Os autores relatam que a maturidade da indústria e a consequente mudança de olhar
sobre o cinema revelaram que o problema central para os estúdios passou a ser garantir que os
recursos-chave estarão disponíveis no local e momento corretos. Projetos interrompidos em
sua fase de preparação (e que, muitas vezes, já contam com o envolvimento de roteirista,
diretor e/ou produtor e/ou elenco principal) representam uma significativa perda em termos de
custo de oportunidade.
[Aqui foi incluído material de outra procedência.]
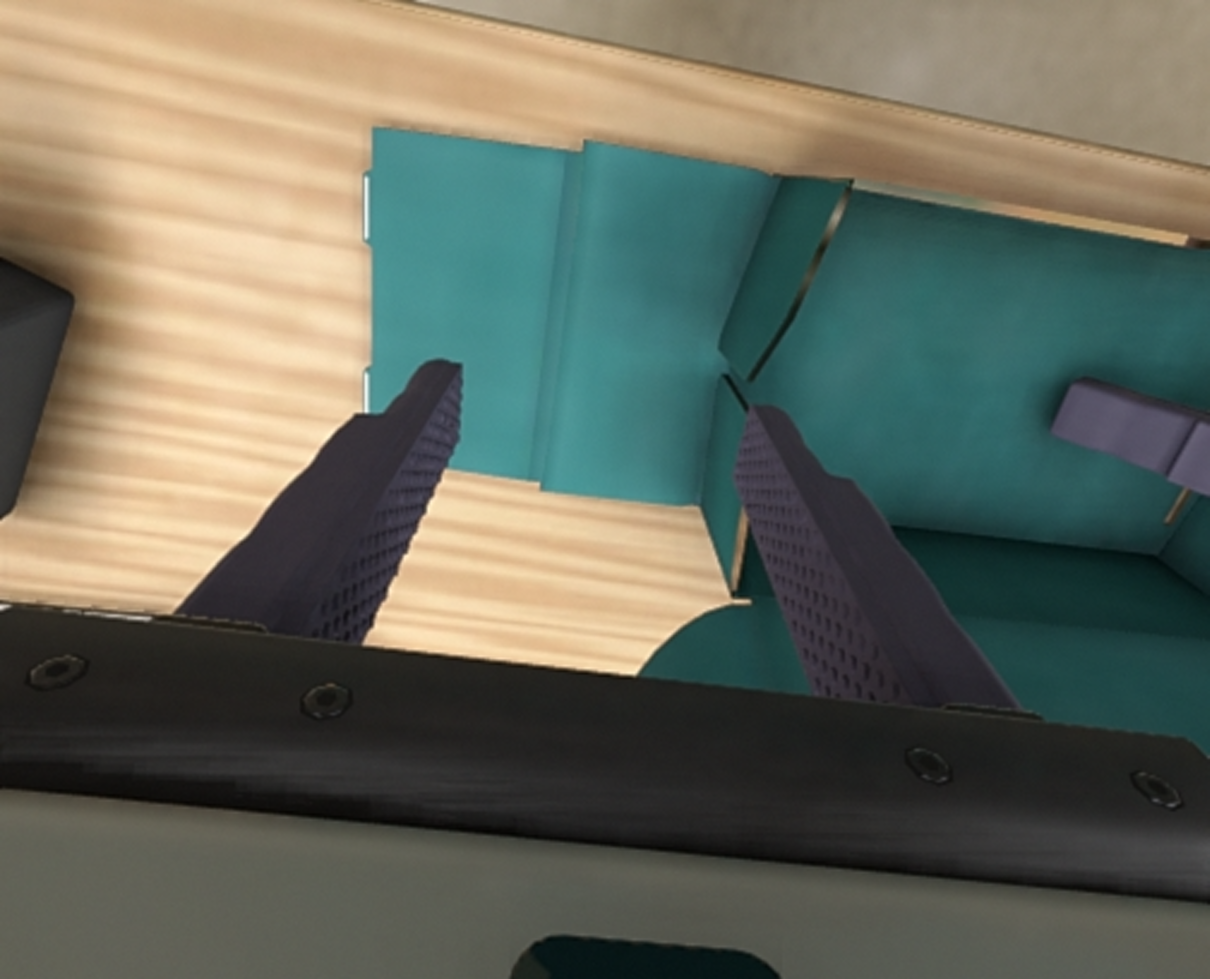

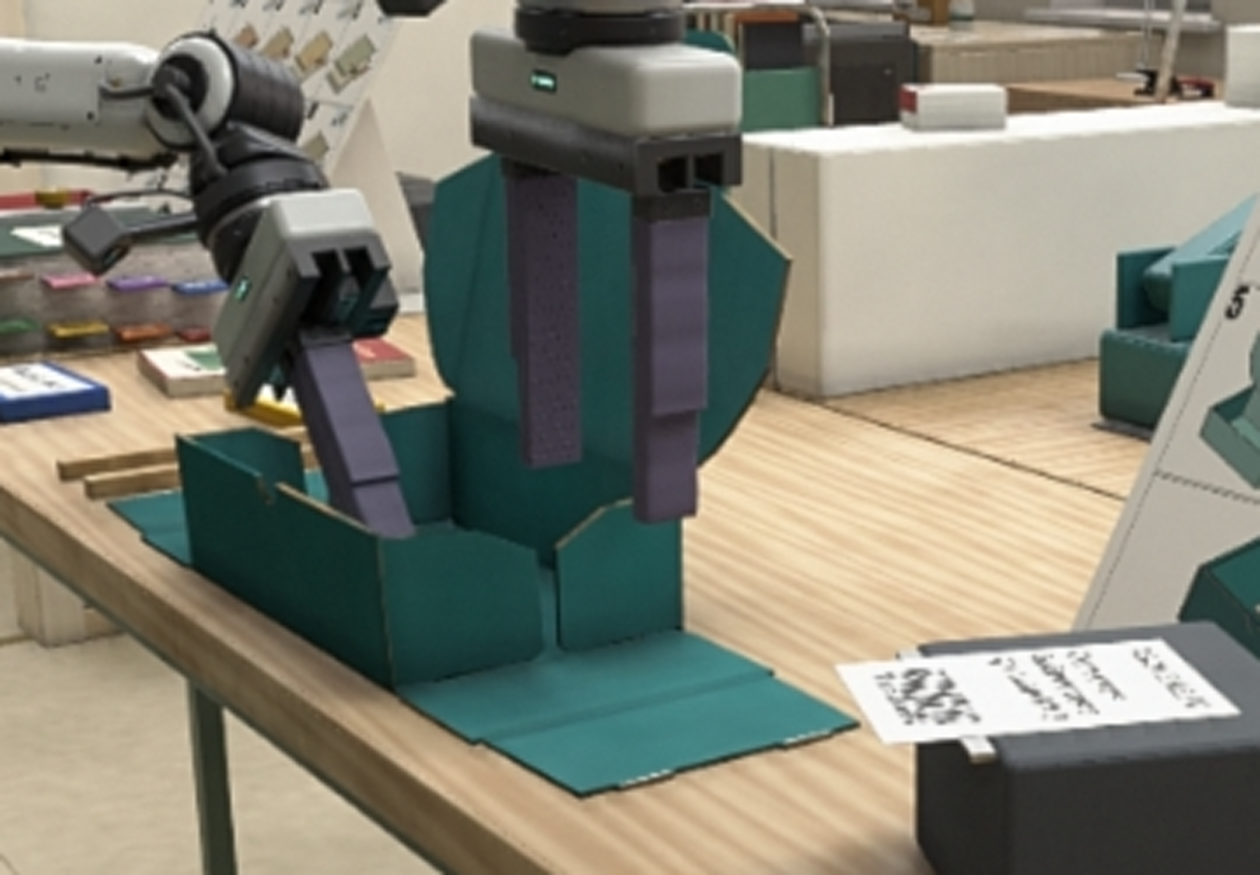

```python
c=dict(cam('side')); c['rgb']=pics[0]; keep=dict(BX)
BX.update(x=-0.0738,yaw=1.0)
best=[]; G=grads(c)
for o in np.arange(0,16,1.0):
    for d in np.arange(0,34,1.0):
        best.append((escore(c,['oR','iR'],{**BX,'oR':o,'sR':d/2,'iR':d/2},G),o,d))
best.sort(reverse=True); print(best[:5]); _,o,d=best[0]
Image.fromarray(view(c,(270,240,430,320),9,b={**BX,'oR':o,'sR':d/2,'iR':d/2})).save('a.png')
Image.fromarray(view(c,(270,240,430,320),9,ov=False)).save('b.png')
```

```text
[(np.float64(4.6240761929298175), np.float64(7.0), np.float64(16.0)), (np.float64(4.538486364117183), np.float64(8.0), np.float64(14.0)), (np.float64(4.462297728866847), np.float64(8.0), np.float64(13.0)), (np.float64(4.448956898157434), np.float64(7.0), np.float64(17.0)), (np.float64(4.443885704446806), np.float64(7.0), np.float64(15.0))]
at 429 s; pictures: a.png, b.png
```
Assim, a habilidade de levantar os recursos para viabilizar um filme
(destaque para os recursos criativos) é fator-chave para assegurar vantagem competitiva. Nem
sempre foi assim, lembram os autores. No primeiro estágio de evolução da indústria (até a
década de 40), o alcance do sucesso estava predominantemente ligado ao domínio dos
processos-chave de produção (desempenho operacional).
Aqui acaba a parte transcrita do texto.